To explore this serendipitous finding, the research project will combine in vivo models of skin inflammation with expertise in multiomic analyses of hidradenitis suppurativa (HS) and pyoderma gangrenosum (PG) patient tissues. The study will determine if exposure to olfactory molecules modulates skin inflammation in vivo, functionally dissect immune cell intrinsic olfactory signaling, and identify signatures of pathway activity in HS and PG.

This work will provide insight into the fundamental biology of immune-olfactory signaling and determine if there is functional relevance for skin inflammation. The project will also test the implications for HS and PG, where novel therapeutic approaches are urgently needed.

Grant category: Serendipity Grants

Year: 2025

Geography: USA

Hailey-Hailey disease (HHD) is a rare genetic disorder causing recurrent skin blistering and infections. Despite linkage to heterozygous (HET) mutations depleting the SPCA1 Golgi calcium pump 25 years ago, HHD lacks proven therapies. Cory Simpson’s LEO-funded research using in vitro HHD models led to two serendipitous discoveries that fuel this grant: (1) a JNK inhibitor intended as a negative control markedly strengthened adhesion among HET keratinocytes; (2) this led them to re-analyze RNAseq data, which revealed an overlooked aberration that may make HHD patients susceptible to pathogens like herpes simplex virus (HSV). Previously they focused on upregulated pathways amenable to drug inhibition; re-examining downregulated genes in HET cells, they found suppression of type 1 interferon (IFN) signaling. These data support their hypothesis that stress-induced JNK activation upon Golgi protein misfolding in HET keratinocytes weakens cell junctions to cause blistering and dampens IFN responses, facilitating viral infection.

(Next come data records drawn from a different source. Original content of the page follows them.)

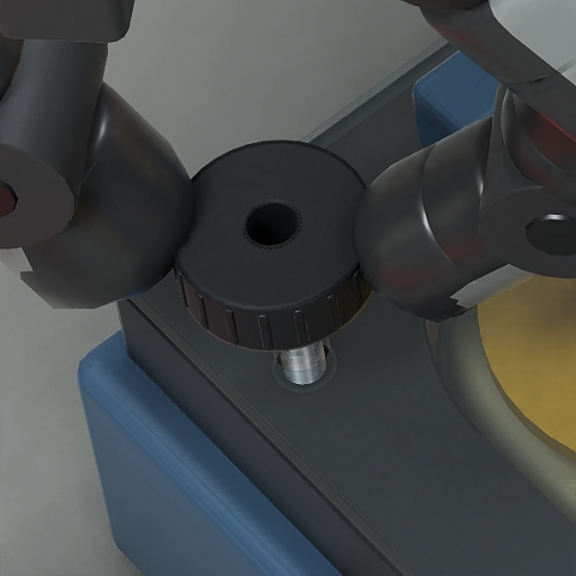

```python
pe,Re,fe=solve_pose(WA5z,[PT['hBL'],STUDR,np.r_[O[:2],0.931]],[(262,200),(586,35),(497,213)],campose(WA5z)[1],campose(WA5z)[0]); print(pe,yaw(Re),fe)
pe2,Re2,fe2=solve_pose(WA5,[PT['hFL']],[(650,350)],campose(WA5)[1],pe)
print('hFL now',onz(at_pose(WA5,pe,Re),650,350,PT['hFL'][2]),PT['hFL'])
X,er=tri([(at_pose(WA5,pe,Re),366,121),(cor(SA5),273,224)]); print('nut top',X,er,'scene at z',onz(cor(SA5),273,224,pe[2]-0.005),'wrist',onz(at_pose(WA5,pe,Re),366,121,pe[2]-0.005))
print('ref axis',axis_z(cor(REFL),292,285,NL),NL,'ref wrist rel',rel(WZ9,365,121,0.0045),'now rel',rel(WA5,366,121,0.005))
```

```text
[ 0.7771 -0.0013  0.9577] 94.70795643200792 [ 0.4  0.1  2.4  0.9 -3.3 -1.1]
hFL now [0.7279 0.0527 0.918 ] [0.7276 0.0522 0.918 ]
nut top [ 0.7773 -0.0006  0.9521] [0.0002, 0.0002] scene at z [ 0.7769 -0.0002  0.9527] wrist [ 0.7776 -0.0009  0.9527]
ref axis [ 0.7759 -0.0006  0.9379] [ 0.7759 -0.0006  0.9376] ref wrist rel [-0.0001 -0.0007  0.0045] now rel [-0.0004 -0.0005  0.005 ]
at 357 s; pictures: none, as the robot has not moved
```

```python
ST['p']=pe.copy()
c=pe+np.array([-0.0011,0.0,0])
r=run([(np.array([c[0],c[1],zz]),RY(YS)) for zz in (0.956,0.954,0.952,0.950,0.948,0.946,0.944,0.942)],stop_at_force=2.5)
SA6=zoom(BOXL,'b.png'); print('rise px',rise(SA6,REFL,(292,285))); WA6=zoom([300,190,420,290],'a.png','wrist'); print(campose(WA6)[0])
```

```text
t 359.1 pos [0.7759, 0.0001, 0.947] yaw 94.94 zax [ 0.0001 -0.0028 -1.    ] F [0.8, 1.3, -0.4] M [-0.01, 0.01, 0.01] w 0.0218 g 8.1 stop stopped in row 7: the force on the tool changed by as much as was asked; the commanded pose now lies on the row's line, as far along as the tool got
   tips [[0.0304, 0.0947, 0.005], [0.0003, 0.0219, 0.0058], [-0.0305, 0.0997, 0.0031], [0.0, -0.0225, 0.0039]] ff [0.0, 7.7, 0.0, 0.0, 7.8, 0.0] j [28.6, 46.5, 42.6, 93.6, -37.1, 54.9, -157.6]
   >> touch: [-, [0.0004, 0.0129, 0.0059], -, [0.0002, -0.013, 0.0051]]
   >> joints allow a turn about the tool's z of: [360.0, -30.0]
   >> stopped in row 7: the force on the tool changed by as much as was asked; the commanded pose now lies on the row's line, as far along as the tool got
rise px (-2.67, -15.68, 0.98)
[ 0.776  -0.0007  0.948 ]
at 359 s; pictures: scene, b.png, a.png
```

To test these ideas, Cory Simpson required new tools and collaborators in immunology and virology, who provided biosensors to visualize and quantify JNK and type 1 IFN activity along with GFP-tagged HSV to infect the HHD models.

The planned work will test if modulating JNK or type 1 IFN in the HHD model can bolster epidermal integrity and suppress viral infection. Thus, the project has potential to directly impact treatment of patients with this orphan disease.